We store counts of prefix sums in a HashMap:
- Start with map
{0:1}meaning before traversal sum = 0 occurred once - At each node:
- Update running sum
- Check how many times
(runningSum - target)appeared - Add that to result count
- Recurse left and right
- Decrement running sum count when backtracking
Why this works:
- It counts all valid start points automatically
- No need to restart at every node
- Works in O(n) time
Step-by-Step Algorithm (Prefix Sum Method)
- Create a global counter
- Create a HashMap storing
{prefixSum : frequency} - Initialize map with
{0 : 1} - Perform DFS:
- Add current node value to runningSum
- Compute
runningSum - target - Add frequency of that value to result
- Increment frequency of runningSum in map
- Recurse to left and right
- Decrement frequency when backtracking
- Return result
Java Implementation (Optimal)
class Solution {
public int pathSum(TreeNode root, int targetSum) {
Map<Long, Integer> prefixCount = new HashMap<>();
prefixCount.put(0L, 1);
return dfs(root, 0L, targetSum, prefixCount);
}
private int dfs(TreeNode node, long runningSum, int targetSum, Map<Long, Integer> prefixCount) {
if (node == null) return 0;
runningSum += node.val;
int count = prefixCount.getOrDefault(runningSum - targetSum, 0);
prefixCount.put(runningSum, prefixCount.getOrDefault(runningSum, 0) + 1);
count += dfs(node.left, runningSum, targetSum, prefixCount);
count += dfs(node.right, runningSum, targetSum, prefixCount);
prefixCount.put(runningSum, prefixCount.get(runningSum) - 1);
return count;
}
}
Dry Run Example
Tree:
10
/ \
5 -3
/ \ \
3 2 11
/ \ \
3 -2 1
TargetSum = 8
prefixCount starts as:
{0:1}
runningSum = 0
Visit 10
runningSum = 10
10 – 8 = 2 → not in map
prefixCount = {0:1, 10:1}
Visit 5
runningSum = 15
15 – 8 = 7 → not in map
prefixCount = {0:1, 10:1, 15:1}
Visit 3
runningSum = 18
18 – 8 = 10 → prefixCount[10] = 1
count = 1 (path found: 5 → 3)
prefixCount = {0:1, 10:1, 15:1, 18:1}
Visit 3
runningSum = 21
21 – 8 = 13 → none
prefixCount = {0:1,10:1,15:1,18:1,21:1}
Backtrack…
Visit -2
runningSum = 16
16 – 8 = 8 → none
prefixCount updated accordingly
Backtrack…
Visit 2
runningSum = 17
17 – 8 = 9 → none
prefixCount updated
Visit 1
runningSum = 18
18 – 8 = 10 → found another path (5 → 2 → 1)
Backtrack…
Visit -3
runningSum = 7
7 – 8 = -1 → none
Visit 11
runningSum = 18
18 – 8 = 10 → another match ( -3 → 11 )
Total paths found = 3
Time and Space Complexity
Time Complexity
O(n)
Reason:
- Each node visited once
- HashMap operations are constant time
Space Complexity
O(h) average, O(n) worst case
h = tree height
Due to recursion and HashMap storage of prefix sums
Common Mistakes and How to Avoid Them
Mistake 1: Only counting root-to-leaf paths
This problem allows paths starting anywhere.

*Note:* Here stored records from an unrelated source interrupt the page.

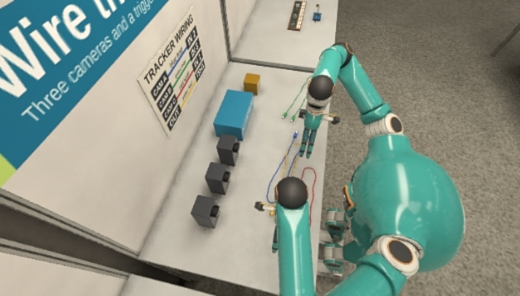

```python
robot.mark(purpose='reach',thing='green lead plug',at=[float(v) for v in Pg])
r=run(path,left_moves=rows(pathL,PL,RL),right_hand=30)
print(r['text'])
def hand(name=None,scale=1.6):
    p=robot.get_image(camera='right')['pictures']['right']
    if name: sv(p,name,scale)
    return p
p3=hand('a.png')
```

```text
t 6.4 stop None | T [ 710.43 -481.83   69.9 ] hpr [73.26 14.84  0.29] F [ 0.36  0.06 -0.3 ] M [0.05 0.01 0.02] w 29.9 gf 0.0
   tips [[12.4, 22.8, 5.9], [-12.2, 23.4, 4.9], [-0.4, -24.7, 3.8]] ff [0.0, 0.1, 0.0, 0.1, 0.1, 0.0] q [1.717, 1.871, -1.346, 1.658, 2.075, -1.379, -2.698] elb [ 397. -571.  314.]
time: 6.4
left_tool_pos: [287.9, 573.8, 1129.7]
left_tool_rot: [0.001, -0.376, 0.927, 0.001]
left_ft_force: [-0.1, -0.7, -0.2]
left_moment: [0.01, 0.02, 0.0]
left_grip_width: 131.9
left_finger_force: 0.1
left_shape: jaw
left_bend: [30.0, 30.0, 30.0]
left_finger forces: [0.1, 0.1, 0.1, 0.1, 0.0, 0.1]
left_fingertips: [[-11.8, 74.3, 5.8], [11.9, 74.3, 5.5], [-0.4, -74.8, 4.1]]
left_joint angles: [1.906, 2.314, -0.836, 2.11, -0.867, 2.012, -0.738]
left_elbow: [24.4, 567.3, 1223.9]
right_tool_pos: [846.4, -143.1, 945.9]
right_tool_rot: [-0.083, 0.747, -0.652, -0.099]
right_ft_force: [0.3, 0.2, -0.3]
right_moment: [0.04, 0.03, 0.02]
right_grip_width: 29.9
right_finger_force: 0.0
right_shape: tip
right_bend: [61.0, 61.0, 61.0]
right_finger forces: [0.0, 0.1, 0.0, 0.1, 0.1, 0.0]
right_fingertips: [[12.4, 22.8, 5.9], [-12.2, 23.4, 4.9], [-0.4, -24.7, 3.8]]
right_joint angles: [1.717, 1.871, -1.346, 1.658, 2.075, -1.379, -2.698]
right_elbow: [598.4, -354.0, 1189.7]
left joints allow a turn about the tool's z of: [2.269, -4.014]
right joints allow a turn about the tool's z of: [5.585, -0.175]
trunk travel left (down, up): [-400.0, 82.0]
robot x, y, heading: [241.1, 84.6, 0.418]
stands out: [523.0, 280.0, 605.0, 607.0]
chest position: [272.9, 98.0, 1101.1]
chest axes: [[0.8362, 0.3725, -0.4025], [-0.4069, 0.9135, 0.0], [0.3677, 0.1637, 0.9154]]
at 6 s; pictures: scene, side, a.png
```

Mistake 2: Forgetting to backtrack prefix sum count
Backtracking is necessary to isolate path scopes.
Mistake 3: Using int instead of long for running sums
Sums may overflow.
Mistake 4: Restarting DFS from every node
Leads to O(n²), too slow for large trees.
Mistake 5: Confusing with Path Sum II
Path Sum II requires listing root-to-leaf paths — this problem does not.